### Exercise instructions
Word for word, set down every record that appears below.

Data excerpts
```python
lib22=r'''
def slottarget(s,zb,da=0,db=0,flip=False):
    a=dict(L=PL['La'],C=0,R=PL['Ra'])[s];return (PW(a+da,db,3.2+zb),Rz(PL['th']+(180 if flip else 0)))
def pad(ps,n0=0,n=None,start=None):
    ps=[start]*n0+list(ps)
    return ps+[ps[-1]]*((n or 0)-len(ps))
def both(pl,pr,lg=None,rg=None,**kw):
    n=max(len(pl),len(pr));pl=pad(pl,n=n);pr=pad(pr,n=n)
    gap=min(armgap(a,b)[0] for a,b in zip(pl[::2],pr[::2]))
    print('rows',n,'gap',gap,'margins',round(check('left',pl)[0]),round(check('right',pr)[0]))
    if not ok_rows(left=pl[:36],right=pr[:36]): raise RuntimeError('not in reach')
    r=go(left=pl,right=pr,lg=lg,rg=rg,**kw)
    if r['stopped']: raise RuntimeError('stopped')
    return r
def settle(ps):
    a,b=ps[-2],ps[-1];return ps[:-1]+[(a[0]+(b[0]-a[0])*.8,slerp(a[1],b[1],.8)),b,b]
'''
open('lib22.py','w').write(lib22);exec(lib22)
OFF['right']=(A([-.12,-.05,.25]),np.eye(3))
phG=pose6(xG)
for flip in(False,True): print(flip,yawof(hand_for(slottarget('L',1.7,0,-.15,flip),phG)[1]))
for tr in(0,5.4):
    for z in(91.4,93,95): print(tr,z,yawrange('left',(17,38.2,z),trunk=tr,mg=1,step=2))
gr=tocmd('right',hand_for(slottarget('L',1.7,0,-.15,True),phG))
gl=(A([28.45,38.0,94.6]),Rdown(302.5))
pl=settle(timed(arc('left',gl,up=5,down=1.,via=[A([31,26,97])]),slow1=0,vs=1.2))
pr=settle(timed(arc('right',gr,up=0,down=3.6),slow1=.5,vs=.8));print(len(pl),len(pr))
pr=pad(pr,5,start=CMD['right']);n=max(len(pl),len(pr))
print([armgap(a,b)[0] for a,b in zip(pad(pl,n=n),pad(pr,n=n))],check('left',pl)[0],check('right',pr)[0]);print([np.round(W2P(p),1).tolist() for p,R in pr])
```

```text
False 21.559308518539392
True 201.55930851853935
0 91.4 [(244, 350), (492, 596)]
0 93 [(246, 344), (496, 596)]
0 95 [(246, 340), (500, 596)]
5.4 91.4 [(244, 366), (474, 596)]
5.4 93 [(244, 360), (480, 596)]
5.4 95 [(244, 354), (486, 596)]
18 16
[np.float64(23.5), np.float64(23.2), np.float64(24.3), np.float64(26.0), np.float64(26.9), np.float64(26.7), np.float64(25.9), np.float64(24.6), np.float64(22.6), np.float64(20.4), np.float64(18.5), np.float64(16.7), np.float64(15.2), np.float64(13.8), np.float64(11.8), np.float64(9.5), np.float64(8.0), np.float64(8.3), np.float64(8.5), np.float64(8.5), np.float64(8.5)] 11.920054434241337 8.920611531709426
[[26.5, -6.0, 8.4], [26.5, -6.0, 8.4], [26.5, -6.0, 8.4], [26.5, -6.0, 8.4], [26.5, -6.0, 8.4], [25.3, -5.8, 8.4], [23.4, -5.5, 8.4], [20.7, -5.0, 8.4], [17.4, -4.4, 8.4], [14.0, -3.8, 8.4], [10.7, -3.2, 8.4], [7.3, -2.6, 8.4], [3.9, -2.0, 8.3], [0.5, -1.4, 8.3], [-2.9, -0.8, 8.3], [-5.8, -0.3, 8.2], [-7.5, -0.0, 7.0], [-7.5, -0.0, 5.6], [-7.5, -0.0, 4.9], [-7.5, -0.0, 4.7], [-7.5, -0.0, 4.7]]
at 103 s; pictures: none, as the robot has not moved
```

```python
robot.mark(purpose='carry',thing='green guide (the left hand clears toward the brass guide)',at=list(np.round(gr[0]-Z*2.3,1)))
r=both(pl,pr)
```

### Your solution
```python
lib22=r'''
def slottarget(s,zb,da=0,db=0,flip=False):
    a=dict(L=PL['La'],C=0,R=PL['Ra'])[s];return (PW(a+da,db,3.2+zb),Rz(PL['th']+(180 if flip else 0)))
def pad(ps,n0=0,n=None,start=None):
    ps=[start]*n0+list(ps)
    return ps+[ps[-1]]*((n or 0)-len(ps))
def both(pl,pr,lg=None,rg=None,**kw):
    n=max(len(pl),len(pr));pl=pad(pl,n=n);pr=pad(pr,n=n)
    gap=min(armgap(a,b)[0] for a,b in zip(pl[::2],pr[::2]))
    print('rows',n,'gap',gap,'margins',round(check('left',pl)[0]),round(check('right',pr)[0]))
    if not ok_rows(left=pl[:36],right=pr[:36]): raise RuntimeError('not in reach')
    r=go(left=pl,right=pr,lg=lg,rg=rg,**kw)
    if r['stopped']: raise RuntimeError('stopped')
    return r
def settle(ps):
    a,b=ps[-2],ps[-1];return ps[:-1]+[(a[0]+(b[0]-a[0])*.8,slerp(a[1],b[1],.8)),b,b]
'''
open('lib22.py','w').write(lib22);exec(lib22)
OFF['right']=(A([-.12,-.05,.25]),np.eye(3))
phG=pose6(xG)
for flip in(False,True): print(flip,yawof(hand_for(slottarget('L',1.7,0,-.15,flip),phG)[1]))
for tr in(0,5.4):
    for z in(91.4,93,95): print(tr,z,yawrange('left',(17,38.2,z),trunk=tr,mg=1,step=2))
gr=tocmd('right',hand_for(slottarget('L',1.7,0,-.15,True),phG))
gl=(A([28.45,38.0,94.6]),Rdown(302.5))
pl=settle(timed(arc('left',gl,up=5,down=1.,via=[A([31,26,97])]),slow1=0,vs=1.2))
pr=settle(timed(arc('right',gr,up=0,down=3.6),slow1=.5,vs=.8));print(len(pl),len(pr))
pr=pad(pr,5,start=CMD['right']);n=max(len(pl),len(pr))
print([armgap(a,b)[0] for a,b in zip(pad(pl,n=n),pad(pr,n=n))],check('left',pl)[0],check('right',pr)[0]);print([np.round(W2P(p),1).tolist() for p,R in pr])
```

```text
False 21.559308518539392
True 201.55930851853935
0 91.4 [(244, 350), (492, 596)]
0 93 [(246, 344), (496, 596)]
0 95 [(246, 340), (500, 596)]
5.4 91.4 [(244, 366), (474, 596)]
5.4 93 [(244, 360), (480, 596)]
5.4 95 [(244, 354), (486, 596)]
18 16
[np.float64(23.5), np.float64(23.2), np.float64(24.3), np.float64(26.0), np.float64(26.9), np.float64(26.7), np.float64(25.9), np.float64(24.6), np.float64(22.6), np.float64(20.4), np.float64(18.5), np.float64(16.7), np.float64(15.2), np.float64(13.8), np.float64(11.8), np.float64(9.5), np.float64(8.0), np.float64(8.3), np.float64(8.5), np.float64(8.5), np.float64(8.5)] 11.920054434241337 8.920611531709426
[[26.5, -6.0, 8.4], [26.5, -6.0, 8.4], [26.5, -6.0, 8.4], [26.5, -6.0, 8.4], [26.5, -6.0, 8.4], [25.3, -5.8, 8.4], [23.4, -5.5, 8.4], [20.7, -5.0, 8.4], [17.4, -4.4, 8.4], [14.0, -3.8, 8.4], [10.7, -3.2, 8.4], [7.3, -2.6, 8.4], [3.9, -2.0, 8.3], [0.5, -1.4, 8.3], [-2.9, -0.8, 8.3], [-5.8, -0.3, 8.2], [-7.5, -0.0, 7.0], [-7.5, -0.0, 5.6], [-7.5, -0.0, 4.9], [-7.5, -0.0, 4.7], [-7.5, -0.0, 4.7]]
at 103 s; pictures: none, as the robot has not moved
```

```python
robot.mark(purpose='carry',thing='green guide (the left hand clears toward the brass guide)',at=list(np.round(gr[0]-Z*2.3,1)))
r=both(pl,pr)
```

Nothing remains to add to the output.